To start the game, Duke ran out from its end of Atlanta’s football palace, passing through an inflatable replica leather helmet, smoke and fire dramatically erupting from special-effects devices suggesting that Kiss, not the Blue Devils travel roster, was coming onto the stage. Toy cows parachuted from the rafters.
And then the real strange stuff began to happen.
A quick summation of Alabama’s first three possessions:
Three-and-out.
Fumble by back Jerome Ford. The Blue Devils took over the ball on the Alabama 26-yard line, and moved all the way to the 7, when the bold decision to go for it on fourth-and-1 resulted in a straight-ahead run into a crimson abutment.
Missed 49-yard field-goal attempt.
In short, the Tide came out as ordinary as grits. Worse than that, instant grits.
Dating to its loss to Clemson in last year’s College Football Playoff Championship game, that made it three consecutive scoreless quarters for Alabama’s offense. It was not the kind of new beginning that offensive coordinator Steve Sarkisian would be framing and hanging on his office wall.
Bama’s fourth possession hardly began with promise, a holding penalty nullifying a 54-yard catch and run by Najee Harris, one of two Alabama running backs whose suspension for some small team transgression lasted all of one quarter.

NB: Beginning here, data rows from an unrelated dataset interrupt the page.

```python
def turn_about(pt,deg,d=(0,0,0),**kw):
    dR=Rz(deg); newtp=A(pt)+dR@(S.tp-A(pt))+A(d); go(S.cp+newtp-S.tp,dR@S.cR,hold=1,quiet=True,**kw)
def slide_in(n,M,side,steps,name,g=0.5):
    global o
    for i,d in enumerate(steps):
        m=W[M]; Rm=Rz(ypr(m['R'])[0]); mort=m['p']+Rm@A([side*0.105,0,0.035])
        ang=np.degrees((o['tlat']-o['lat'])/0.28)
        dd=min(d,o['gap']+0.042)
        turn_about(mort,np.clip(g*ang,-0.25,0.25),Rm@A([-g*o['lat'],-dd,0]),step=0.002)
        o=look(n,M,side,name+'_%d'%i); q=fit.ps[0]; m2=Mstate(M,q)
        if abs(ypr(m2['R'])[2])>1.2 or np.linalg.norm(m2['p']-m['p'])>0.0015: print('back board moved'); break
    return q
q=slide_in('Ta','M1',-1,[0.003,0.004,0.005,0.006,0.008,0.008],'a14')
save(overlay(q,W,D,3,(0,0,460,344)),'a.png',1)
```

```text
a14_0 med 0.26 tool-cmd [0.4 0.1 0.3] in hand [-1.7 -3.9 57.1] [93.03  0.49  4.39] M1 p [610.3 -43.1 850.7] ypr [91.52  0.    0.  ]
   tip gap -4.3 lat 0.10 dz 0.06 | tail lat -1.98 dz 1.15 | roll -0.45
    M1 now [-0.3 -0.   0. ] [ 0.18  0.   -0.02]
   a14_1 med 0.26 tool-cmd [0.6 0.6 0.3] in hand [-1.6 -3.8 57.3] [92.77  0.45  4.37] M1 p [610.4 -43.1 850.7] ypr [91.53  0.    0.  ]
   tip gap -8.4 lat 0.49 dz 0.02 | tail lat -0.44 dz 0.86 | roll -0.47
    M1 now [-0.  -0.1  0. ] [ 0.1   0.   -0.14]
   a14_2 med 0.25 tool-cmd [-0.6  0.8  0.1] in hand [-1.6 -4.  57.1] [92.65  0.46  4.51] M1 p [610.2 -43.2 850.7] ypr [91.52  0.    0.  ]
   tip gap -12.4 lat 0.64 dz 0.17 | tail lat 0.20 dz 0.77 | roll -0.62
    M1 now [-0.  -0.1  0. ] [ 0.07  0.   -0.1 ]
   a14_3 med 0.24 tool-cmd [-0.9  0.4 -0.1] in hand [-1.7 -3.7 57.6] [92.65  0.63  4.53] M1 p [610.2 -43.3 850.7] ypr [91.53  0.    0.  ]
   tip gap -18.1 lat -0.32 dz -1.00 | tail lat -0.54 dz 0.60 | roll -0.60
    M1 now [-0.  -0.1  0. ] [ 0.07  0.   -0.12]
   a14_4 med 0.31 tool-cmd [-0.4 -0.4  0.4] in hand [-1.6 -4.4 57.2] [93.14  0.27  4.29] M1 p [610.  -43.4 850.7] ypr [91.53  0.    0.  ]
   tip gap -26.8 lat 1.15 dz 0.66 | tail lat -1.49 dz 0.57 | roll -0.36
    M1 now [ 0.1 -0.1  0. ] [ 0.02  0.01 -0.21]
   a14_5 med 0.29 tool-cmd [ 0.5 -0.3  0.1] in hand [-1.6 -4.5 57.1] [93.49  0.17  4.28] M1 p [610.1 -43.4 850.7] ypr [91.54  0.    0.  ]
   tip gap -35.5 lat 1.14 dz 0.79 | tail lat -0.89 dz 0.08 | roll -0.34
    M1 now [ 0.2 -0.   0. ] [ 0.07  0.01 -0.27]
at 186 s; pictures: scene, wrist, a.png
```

Turning that into a nuisance penalty, the Tide ran off an 80-yard drive, culminated by an artful play fake and 27-yard pass from Tagovailoa to Cartersville’s Miller Forristall, the tight end. The great Tide scoring drought ended at 10:02 of the second quarter.
There, Alabama got that bad football out of its system, like a cat coughing up a fur ball.
It would be at about this point that all talk of Duke would cease. Alabama would be the lone subject of every sentence to follow.
Forget that first-quarter daze, nothing more than a hiccup in otherwise moving sermon. It just got a whole lot better for Bama. A 13th consecutive win in Atlanta was safely swaddled and in the cradle.
And those looking for more prolonged problems, more lasting signs of Alabama slippage would have to swallow hard and admit that ‘Bama is still ‘Bama.
Well, there was one thing, something of an Alabama-specific flaw: The Tide had kicking issues – two missed field-goal attempts. Something to keep in mind if anyone gets close. Of freshman kicker Will Reichard, Saban said, “Will did great. He kicked a lot of touchbacks, which shows his leg strength. Both field goals that he hit, he really hit well. It’s a little unlucky that both of them hit the pole.”
Otherwise, let’s look at Alabama’s first three possessions of the second half:
A nine-play, 65-yard touchdown drive finished off by a 1-yard toss from Tagovailoa to Major Tennison.
Following a Duke fumble – the most grievous of mistakes – Tagovailoa turned that quickly around, going 28 yards in three plays, scoring on an 8-yard pass to DeVonta Smith.
Then, after going 90 yards with little resistance, one more passing touchdown for Tagovailoa, 21 yards to Jerry Jeudy. In all four passing touchdowns to four different receivers, there being no shortage of playmakers in Tuscaloosa.
“We were able to operate and get the ball to our play-makers on the perimeter and that was the difference in the game,” Saban said.
Tagovailoa accumulated his substantial numbers in just three quarters. On his last visit to Mercedes-Benz, Tagovailoa was beaten up and lifted for back-up Jalen Hurts, who rescued the Tide in the SEC Championship game. This, however, was a mercy substitution, with Mac Jones mopping up for the Tide.
To the winner of the Kickoff game goes the glory and the leather helmet trophy. Saban did his part tried it on during the victory ceremony, and, yes, even that fit.
“A good win for us,” he said.
“I don’t think one game reestablishes anything. I think you’ve got to do it over time and I think you have to do it as a team,” he said afterward.
Ever the coach, he added, “There’s obviously a lot of things that we can improve on.”